Zhang Jian, Vice Chairman and General Manager of Shenwan Hongyuan Securities, stated that securities firms should focus on better serving the high-quality development of the real economy. He highlighted the need to actively promote capital markets that offer service models aligned with new quality productivity, providing high-quality investment banking services across the entire lifecycle of enterprises to assist in optimizing and upgrading industrial structures.
Yin Zhongli, a counselor at the State Council and a researcher at the Financial Research Institute of the Chinese Academy of Social Sciences, noted that when traditional funding sources like credit and fiscal support fall short for disruptive innovations, venture capital and private equity can effectively aid small and micro enterprises in completing technological transformations. He sees capital markets as essential to fostering disruptive innovation with unique mechanisms for risk diversification, effectively distributing the risks and costs of developing new technologies.
Moreover, capital markets can incentivize innovative companies to increase their R&D investments and facilitate industrial upgrades through measures such as valuation pricing, talent incentives, and mergers and acquisitions.
As the capital market plays its role, the banking sector also has significant opportunities. According to reports, to accommodate the asset characteristics of technology-driven companies, the Agricultural Bank of China’s Shanghai branch has introduced various products like batch loans, agricultural loans, and innovation loans. They are responding flexibly to the unique needs of enterprises through personalized financing options, making intangible assets tangible to provide more diverse financial services to technology companies pursuing ambitious goals.
Among these services, the “Agricultural Loan” specifically supports new sectors such as biotechnology breeding and manufacturing, focusing on agricultural technology enterprises in Shanghai. This product features a comprehensive range of offerings, low entry thresholds, large credit limits, extended terms, multiple types of collateral, and favorable credit conditions, effectively addressing the financing challenges faced by agricultural tech companies.

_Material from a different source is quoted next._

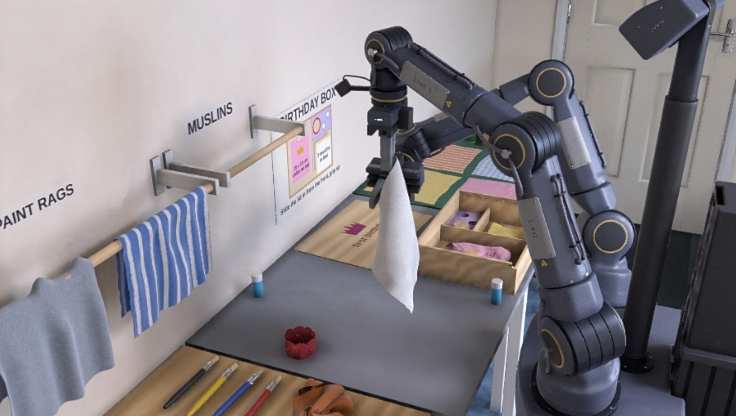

Insurance, as a foundational aspect of the modern market economy, empowers through risk mitigation, capital aggregation, and efficiency improvement. Bu Fanwei, Deputy Director of the Property Insurance Regulatory Department at the National Financial Supervisory Administration, shared that the Chinese insurance industry has made significant strides in supporting high-quality industrial development, particularly in technology innovation, green transformation, and development in rural and micro-enterprise sectors.

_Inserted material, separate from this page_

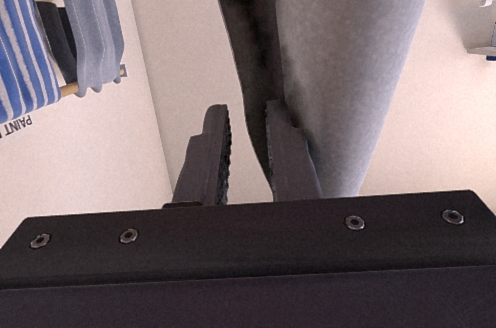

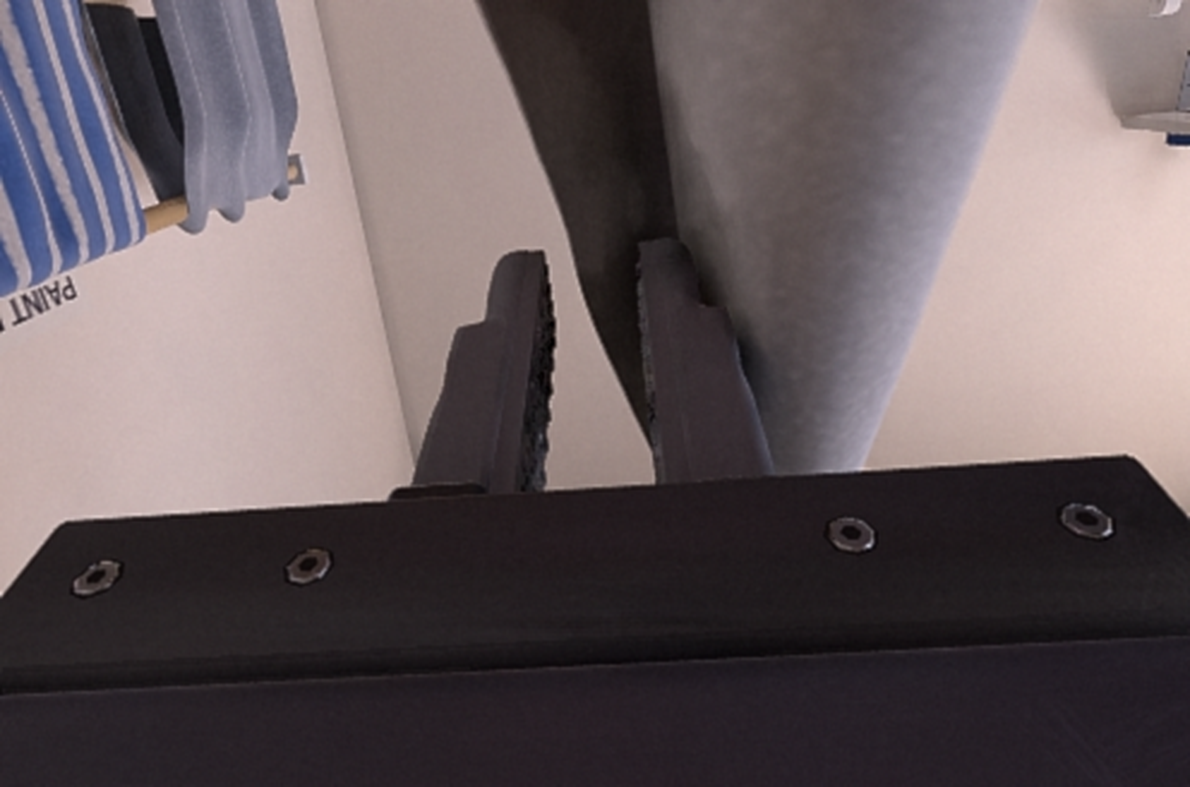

Official data reveals that from January to August of this year, insurance premiums related to technology reached 38.8 billion yuan, providing risk protection exceeding 7 trillion yuan for technological research, development, and application activities.
Liu Yong, Director of the Internet Financial Research Institute at Zhongguancun, pointed out that financial empowerment of industries leading high-quality development requires keeping pace with the digital economy. He called for continuous innovation in financial service models and increased support for technology-driven enterprises, especially small and medium-sized enterprises. In this digital economy context, the financial industry must integrate more deeply into the entire ecosystem of the real economy while tailoring innovative financial solutions to match the development characteristics of local economies.